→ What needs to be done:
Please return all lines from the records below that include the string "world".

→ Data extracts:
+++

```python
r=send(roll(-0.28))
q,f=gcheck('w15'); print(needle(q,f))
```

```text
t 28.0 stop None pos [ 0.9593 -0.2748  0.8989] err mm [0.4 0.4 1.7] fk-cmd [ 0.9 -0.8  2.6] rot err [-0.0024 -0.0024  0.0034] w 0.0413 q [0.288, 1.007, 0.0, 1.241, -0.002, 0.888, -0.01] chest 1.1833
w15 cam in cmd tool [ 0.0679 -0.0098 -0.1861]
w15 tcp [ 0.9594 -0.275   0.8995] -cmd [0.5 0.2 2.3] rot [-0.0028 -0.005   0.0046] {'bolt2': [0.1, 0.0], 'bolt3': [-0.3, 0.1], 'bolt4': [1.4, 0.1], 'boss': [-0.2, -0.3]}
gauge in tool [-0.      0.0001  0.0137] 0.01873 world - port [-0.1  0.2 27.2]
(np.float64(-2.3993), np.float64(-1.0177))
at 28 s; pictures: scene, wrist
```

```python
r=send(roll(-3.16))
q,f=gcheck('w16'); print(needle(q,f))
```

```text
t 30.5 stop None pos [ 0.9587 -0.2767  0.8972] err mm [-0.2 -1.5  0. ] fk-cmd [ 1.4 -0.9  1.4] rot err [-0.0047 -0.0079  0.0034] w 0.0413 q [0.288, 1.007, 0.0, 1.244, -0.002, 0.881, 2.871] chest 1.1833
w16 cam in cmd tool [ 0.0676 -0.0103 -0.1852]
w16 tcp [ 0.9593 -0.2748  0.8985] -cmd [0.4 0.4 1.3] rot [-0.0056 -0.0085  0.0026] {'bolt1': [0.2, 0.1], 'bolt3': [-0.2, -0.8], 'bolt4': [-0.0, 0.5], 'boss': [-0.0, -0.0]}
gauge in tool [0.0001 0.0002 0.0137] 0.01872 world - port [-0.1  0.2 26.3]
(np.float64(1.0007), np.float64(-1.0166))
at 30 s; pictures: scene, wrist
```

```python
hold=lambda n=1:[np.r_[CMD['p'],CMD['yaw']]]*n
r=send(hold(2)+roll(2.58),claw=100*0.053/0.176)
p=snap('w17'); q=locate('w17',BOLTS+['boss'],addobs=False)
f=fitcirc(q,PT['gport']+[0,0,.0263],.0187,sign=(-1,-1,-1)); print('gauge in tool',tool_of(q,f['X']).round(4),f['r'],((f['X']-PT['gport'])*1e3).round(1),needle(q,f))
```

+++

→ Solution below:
gauge in tool [-0.      0.0001  0.0137] 0.01873 world - port [-0.1  0.2 27.2]
gauge in tool [0.0001 0.0002 0.0137] 0.01872 world - port [-0.1  0.2 26.3]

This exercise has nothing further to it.